Characterization of bi-directional optical backplane and performance enhancement with multi-bus lines

The concept of a bi-directional optical backplane with multi-bus lines for a high performance system containing multichip module (MCM) boards, operating at 850 nm, is introduced. The backplane reported here employs VCSEL arrays and photodetector arrays as transceivers. Optical beams from a transmitter are fanned out by deflectors which are arrays of multiplexed polymer-based waveguide holograms, and then undergo total internal reflection inside a waveguiding plate, and finally reach the target receiver arrays on the edge of boards. We have designed a bi-directional optical backplane for the data communications application in a nine-board system.
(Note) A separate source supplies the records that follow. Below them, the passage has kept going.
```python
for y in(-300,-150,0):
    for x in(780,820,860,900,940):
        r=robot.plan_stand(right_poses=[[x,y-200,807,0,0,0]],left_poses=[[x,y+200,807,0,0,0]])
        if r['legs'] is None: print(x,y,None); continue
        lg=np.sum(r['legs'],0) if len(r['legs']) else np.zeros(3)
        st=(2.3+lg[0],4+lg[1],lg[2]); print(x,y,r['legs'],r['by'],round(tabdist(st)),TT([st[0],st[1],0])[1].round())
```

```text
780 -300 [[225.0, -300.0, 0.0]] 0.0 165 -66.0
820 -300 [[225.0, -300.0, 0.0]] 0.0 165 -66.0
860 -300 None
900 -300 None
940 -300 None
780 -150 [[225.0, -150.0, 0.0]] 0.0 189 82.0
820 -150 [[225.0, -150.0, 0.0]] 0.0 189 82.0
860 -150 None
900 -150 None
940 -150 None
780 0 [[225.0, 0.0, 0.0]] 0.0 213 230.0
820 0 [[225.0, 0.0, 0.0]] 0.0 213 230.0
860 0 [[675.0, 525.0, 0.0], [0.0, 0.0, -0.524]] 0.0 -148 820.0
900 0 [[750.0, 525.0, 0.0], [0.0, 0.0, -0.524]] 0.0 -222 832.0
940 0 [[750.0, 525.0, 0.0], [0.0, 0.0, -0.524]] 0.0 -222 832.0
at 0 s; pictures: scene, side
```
Packaging related issues such as misalignment, crosstalk and signal to noise ratio have been studied for the reliable system based on the Gaussian beam approximation. By integrating 140 mu m-pitch (1D) or 250 mu m-pitch (2D) VCSEL arrays, microlens arrays, and photodetector arrays into our design of backplane, we have demonstrated optical backplane with multi-bus lines and experimentally realized this architecture with 1D and 2D bus lines which greatly increase the bus bandwidth of the backplane. Frequency response of our devices shows a bandwidth of 2.5 THz, which is higher bandwidth. Eye diagrams up to 1.5 GHz have been demonstrated with clear eyes.